Matt and I entered dubiously. As we walked its warren-like halls we were hard pressed to figure out where the actual installations and activities were. Soon, though, the kids got more into the displays than I’ve seen them in other museums. There was an entire grocery store where employees handed out “money” and menu cards with ingredients for the kids to find.

When they’d found their whole list they could “check out”. Suki and Django probably went on three separate shopping trips, they loved it so much.

Then they found the room about the firefighters and police officers. My kids have never been ones for putting on costumes in public places. However, since there were few visitors the day we went they ran around like mad, trying on outfits, driving vehicles, sliding down the firefighter’s pole. They had a blast.

Then we discovered the outside. This place is immense! There are play structures, full size airplanes to go inside and a whole train to explore.image

There is also an entire interactive display about how bananas are processed which Django got really into.

There are also several fun and random statues and pictures. Everywhere you look there is something to see or touch or do.image


Then we discovered that they had a little farm display, complete with live chickens and bunnies, in addition to a model cow that you could “milk”. They got right in there. image

We thought we were approaching the end at that point but then found a whole wall of illusion that entertained Suki, Django and Matt for quite some time.
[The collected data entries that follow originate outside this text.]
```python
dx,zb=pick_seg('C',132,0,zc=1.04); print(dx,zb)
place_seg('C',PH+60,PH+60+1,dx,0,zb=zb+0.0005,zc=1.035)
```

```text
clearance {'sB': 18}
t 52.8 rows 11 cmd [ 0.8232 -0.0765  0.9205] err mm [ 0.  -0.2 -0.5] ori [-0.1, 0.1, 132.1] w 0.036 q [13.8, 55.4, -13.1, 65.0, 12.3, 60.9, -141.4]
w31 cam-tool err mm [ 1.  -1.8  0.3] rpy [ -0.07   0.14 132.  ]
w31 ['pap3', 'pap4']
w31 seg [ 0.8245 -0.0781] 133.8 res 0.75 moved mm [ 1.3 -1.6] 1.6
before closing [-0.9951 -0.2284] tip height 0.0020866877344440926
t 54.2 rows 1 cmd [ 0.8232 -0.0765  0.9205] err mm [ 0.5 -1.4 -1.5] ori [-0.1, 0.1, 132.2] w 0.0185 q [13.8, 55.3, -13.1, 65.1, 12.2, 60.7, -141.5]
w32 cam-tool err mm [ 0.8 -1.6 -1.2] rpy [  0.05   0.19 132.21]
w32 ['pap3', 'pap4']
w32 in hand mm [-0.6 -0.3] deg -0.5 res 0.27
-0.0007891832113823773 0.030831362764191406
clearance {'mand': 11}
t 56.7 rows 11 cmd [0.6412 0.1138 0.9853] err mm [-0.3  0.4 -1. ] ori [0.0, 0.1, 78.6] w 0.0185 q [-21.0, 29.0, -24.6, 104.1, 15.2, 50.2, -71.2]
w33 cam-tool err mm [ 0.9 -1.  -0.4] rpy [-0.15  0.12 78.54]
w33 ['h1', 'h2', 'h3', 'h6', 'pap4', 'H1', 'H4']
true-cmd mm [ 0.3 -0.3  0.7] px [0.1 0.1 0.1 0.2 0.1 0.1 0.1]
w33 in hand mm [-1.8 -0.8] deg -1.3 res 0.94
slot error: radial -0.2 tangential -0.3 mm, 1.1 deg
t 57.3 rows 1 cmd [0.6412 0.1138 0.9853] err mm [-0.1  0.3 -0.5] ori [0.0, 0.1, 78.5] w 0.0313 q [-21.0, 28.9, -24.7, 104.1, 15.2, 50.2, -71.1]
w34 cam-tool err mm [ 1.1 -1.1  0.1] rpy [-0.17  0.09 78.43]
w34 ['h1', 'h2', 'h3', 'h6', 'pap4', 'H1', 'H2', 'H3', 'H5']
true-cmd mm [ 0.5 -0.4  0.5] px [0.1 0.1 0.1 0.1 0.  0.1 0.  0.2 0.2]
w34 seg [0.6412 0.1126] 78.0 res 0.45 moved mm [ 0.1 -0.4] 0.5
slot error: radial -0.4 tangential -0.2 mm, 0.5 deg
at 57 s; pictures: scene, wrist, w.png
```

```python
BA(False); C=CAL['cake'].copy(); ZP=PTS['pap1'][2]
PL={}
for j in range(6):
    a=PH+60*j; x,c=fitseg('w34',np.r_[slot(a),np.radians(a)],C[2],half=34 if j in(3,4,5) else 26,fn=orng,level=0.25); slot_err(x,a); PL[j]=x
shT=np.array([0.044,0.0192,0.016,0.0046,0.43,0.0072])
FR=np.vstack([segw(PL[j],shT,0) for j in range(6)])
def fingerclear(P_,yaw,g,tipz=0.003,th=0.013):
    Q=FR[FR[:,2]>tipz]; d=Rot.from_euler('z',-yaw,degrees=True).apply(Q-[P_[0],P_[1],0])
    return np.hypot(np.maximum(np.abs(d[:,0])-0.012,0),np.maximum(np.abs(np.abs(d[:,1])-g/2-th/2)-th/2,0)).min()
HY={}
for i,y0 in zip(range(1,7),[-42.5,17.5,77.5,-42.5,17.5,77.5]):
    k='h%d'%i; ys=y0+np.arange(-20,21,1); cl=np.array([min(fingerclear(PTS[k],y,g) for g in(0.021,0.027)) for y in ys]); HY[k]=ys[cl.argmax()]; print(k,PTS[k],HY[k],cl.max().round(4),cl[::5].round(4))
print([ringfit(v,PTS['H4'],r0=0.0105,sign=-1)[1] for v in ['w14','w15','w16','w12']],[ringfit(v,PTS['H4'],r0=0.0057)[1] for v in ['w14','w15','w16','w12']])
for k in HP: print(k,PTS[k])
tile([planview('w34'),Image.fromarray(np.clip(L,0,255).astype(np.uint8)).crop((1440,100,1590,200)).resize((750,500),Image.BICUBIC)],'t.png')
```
By this time we were pretty tuckered. When we circled back inside, we found a whole different (huge) wing that talked about the natural word, recycling and the human body. While a lot of the displays have seen some heavy use they have a lot of really cool, interesting areas.image

While at first we weren’t so sure, I ended up very impressed. It would have been worth it to buy a map, so we could see all that was on offer. On the other hand, it was fun to come around a corner and see some new, strange thing. It was definitely worth the visit and I have a feeling we’ll be back.image

2 thoughts on “Museo de los Niños

  1. Vanessa and Matthew,
    The children’s museum appears to have been a neat field trip for Suki and D’jango. We have a children’s “hands on” museum here that is exported to the kids at their school–a good marketing idea that adds to the diversity of their educational experience.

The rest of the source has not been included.